The Trust launched a £16m bid for the Seasiders in July.
But in a letter on the club website, Oyston said he doubted they had the "money or the experience necessary to support the club" in its hour of need.
He has been the majority shareholder since 1988, but last season saw a series of protests against the way the Oyston family run the club.
Blackpool, who were in the Premier League as recently as 2010-11, were relegated from the Championship last season.
Launching what it described as a "fair and reasonable bid" three months ago, the Blackpool Supporters' Trust said a change in ownership was a "logical step" to try and move the club forwards.
However, 81-year-old Oyston, whose son Karl is Blackpool chairman, said the Trust had "failed to respond to the questions which, if you were serious, you would have dealt with responsibly and comprehensively" and that if a takeover went ahead, the club would "go to the wall".
Addressing the Trust, he continued: "It would be irresponsible of me to simply hand this over to you as it is clear to any independent observer that you could not operate it successfully.
"I reiterate my admiration for your tenacity, enthusiasm, commitment and love for the club.

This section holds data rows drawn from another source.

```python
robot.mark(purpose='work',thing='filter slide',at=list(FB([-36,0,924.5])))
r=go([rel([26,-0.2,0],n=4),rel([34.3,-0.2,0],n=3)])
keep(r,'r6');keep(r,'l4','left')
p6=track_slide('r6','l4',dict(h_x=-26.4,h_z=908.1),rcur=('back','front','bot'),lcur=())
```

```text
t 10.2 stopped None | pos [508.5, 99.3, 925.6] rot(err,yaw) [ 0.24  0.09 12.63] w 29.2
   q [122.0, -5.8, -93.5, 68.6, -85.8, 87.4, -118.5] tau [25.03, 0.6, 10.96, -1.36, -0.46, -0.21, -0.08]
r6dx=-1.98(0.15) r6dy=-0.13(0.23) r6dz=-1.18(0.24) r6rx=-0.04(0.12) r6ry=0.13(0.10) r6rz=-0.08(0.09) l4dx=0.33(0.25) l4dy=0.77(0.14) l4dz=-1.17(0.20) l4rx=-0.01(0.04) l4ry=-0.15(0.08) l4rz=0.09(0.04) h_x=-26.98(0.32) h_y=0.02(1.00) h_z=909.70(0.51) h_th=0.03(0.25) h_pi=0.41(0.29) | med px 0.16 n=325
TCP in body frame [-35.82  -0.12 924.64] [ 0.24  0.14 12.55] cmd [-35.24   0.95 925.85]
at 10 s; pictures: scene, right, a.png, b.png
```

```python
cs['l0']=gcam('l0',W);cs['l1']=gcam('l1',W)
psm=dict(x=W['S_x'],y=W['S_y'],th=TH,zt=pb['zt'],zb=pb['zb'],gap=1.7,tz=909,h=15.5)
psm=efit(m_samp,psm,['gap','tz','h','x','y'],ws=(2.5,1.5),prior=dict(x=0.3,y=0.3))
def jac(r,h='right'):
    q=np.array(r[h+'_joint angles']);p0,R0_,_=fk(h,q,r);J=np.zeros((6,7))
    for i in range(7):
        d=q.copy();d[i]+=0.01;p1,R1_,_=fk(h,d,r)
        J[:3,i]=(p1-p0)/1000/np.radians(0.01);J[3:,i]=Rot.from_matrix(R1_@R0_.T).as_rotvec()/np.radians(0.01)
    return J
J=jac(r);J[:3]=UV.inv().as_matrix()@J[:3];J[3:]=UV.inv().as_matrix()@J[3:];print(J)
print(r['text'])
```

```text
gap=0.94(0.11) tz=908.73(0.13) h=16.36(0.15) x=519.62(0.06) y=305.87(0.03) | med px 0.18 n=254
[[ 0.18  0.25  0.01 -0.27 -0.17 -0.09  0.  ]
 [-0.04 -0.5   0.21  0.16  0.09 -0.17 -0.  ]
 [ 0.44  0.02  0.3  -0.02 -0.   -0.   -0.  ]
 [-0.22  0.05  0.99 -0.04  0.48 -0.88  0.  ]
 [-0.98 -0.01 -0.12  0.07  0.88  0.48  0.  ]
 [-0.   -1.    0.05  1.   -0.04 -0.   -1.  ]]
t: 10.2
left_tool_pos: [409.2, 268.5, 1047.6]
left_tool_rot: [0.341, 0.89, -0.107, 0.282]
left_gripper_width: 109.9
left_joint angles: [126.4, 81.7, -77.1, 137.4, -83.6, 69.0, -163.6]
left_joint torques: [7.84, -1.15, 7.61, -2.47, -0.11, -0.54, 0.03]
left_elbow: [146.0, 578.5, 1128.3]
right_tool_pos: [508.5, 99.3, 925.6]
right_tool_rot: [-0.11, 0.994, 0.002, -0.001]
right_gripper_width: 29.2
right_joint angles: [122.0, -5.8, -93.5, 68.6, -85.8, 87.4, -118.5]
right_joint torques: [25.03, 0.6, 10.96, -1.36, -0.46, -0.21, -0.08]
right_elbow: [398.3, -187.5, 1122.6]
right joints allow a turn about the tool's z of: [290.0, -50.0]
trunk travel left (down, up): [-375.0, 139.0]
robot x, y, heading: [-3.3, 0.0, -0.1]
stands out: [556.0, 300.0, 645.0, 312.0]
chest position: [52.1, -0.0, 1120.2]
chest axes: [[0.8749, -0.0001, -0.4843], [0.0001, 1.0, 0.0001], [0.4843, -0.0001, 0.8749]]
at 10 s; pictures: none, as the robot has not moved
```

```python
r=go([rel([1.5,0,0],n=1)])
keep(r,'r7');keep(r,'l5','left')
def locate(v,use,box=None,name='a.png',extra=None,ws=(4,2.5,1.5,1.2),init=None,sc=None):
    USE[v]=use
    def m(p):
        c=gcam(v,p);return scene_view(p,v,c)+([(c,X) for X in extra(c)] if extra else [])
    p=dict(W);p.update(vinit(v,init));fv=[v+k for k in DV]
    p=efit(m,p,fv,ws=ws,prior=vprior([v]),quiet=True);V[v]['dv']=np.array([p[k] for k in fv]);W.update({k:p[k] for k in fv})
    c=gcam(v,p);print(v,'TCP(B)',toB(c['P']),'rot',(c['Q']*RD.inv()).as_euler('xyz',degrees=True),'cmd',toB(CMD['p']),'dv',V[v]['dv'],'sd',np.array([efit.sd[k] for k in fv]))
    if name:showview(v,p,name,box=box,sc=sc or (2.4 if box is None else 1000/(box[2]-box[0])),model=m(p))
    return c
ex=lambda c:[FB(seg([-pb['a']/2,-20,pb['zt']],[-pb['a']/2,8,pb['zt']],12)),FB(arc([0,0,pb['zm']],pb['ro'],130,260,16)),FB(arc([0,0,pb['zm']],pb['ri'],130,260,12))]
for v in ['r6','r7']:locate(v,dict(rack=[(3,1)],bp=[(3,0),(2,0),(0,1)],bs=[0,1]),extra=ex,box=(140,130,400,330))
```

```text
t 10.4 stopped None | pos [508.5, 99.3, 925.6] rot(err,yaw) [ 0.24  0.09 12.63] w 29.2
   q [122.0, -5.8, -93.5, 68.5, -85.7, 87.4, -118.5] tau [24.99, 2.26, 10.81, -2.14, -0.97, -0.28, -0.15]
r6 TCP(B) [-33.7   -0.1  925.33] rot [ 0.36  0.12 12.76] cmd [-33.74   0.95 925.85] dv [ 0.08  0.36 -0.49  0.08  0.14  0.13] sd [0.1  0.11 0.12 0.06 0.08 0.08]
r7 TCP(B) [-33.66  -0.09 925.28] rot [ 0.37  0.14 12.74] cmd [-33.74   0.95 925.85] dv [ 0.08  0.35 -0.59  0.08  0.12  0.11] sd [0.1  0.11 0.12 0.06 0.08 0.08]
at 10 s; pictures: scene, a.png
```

As I have said before, these are wonderful qualities which I share with you, but these alone are not sufficient to ensure the continuance of our club."
Oyston rejected a takeover offer from an unnamed "third party" in May, since when the Supporters' Trust has been at the forefront of discussions about a possible sale of the club.
Earlier this month, club president Valeri Belokon, who owns 20% of Blackpool, confirmed he was interested in acquiring a controlling stake and was holding talks with local business people about a potential investment partnership.
Blackpool's six match unbeaten run came to an end at Bury on Saturday with a 4-3 defeat and the club are now 20th in the tabkle one place above the relegation zone.